Los seres humanos poseen un sistema endocannabinoide que, a simple vista, parece hecho a medida para interactuar con la marihuana. El cannabis tiene alrededor de 113 cannabinoides diferentes. Solo mencionamos el THC y el CBD, ¿qué pasa con el resto?

¿Y cuáles serían los efectos de la administración de diferentes proporciones de estos cannabinoides, en diferentes momentos, a personas diferentes que sufren diferentes problemas de salud?

¿El cannabis puede aliviar o curar la psicosis? En teoría, podría. ¿Se sugiere utilizar el cannabis como medicamento para tratar este trastorno? La respuesta es negativa. A menos que ya hayas experimentado y descubierto que es eficaz para ti.
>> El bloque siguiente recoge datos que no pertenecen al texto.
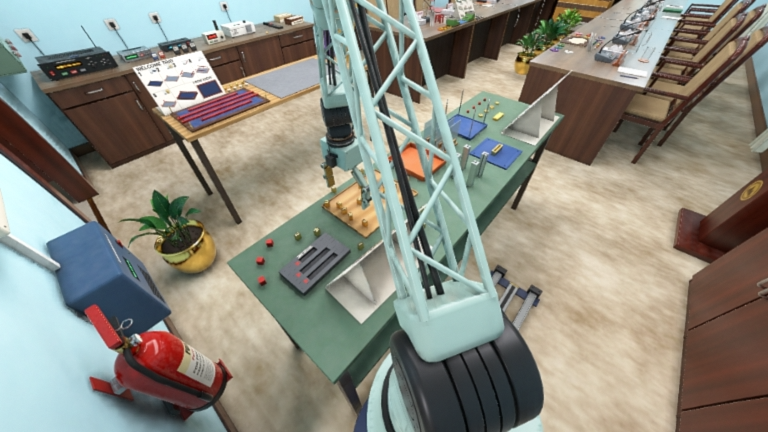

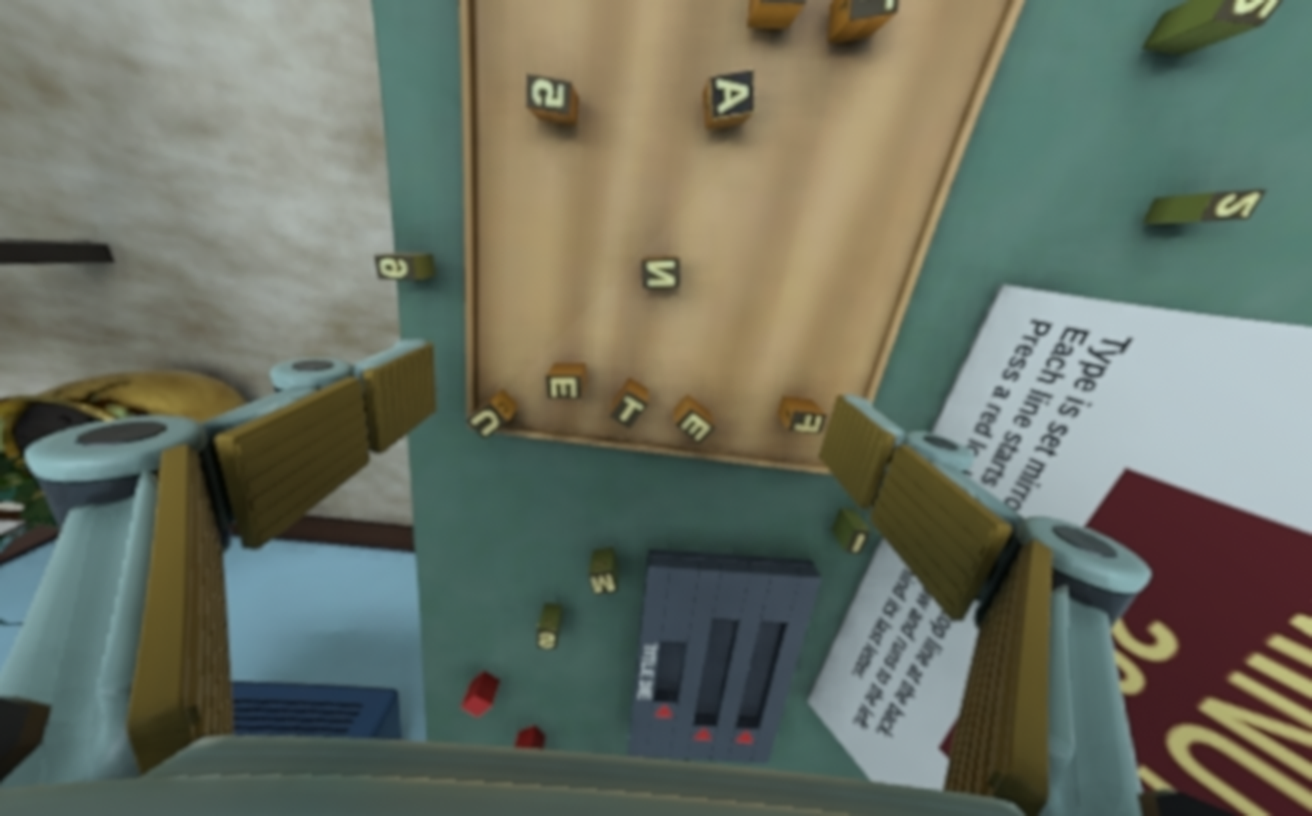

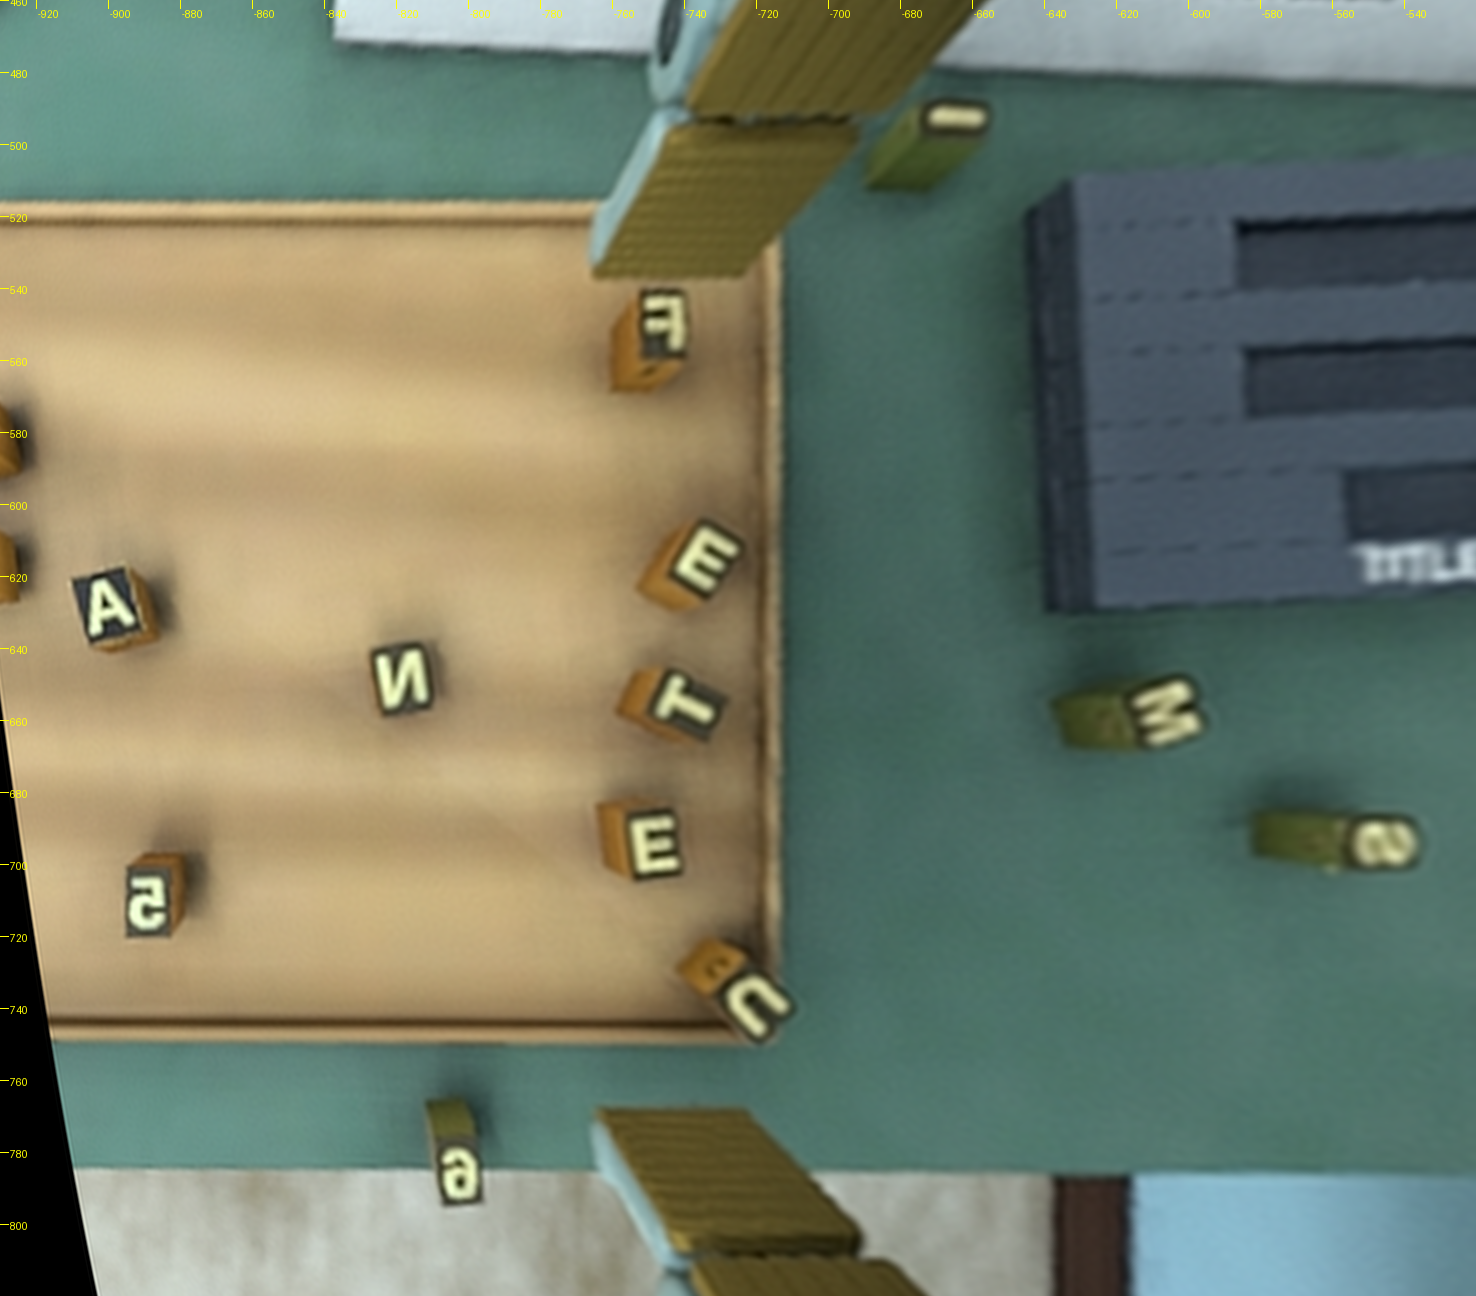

La verdad es que los medicamentos farmacológicos modernos que se utilizan para tratar estos trastornos producen muchos efectos secundarios no deseados. A continuación, enumeramos algunos ejemplos:

  • Erupciones cutáneas
  • Urticaria 
  • Hinchazón en los ojos, el rostro, los labios, la lengua o la garganta
  • Dificultad para respirar o tragar
  • Ronquera 
  • Convulsiones
  • Depresión 
  • Dificultad para hablar 
  • Tonalidad amarilla en la piel o en los ojos
  • Pensamientos suicidas o autolesión
  • Náuseas
  • Dolores de cabeza
  • Confusión
  • Cansancio
  • Pesadillas
  • Somnolencia 
  • Mareos 
  • Inestabilidad 
  • Problemas de coordinación 
  • Dificultad para pensar o recordar cosas 
  • Aumento de la salivación 
  • Dolores musculares o articulares 
  • Micción frecuente 
  • Visión borrosa 
  • Cambios en el deseo o las capacidades sexuales

Muchas veces, los pacientes deben tomar otros medicamentos para combatir estos efectos secundarios. No existe un tratamiento estándar contra la psicosis; los psiquiatras literalmente experimentan con diferentes medicamentos para ver qué funciona en los pacientes. Es un círculo vicioso.

¿Es posible que la proporción correcta de cannabinoides pueda, a largo plazo, sustituir a estas soluciones farmacológicas plagadas de efectos secundarios?

Todo parece sugerir que sí, ya que cada año aparecen nuevos estudios que demuestran el potencial y las maravillosas propiedades de esta planta. Casi todos los campos de la medicina buscan descubrir qué nuevas afecciones o enfermedades reaccionan de manera positiva al cannabis.

La evidencia preliminar es incontestable para la comunidad científica, y es hora de poner a esta planta en el punto de mira de la investigación en todo el mundo.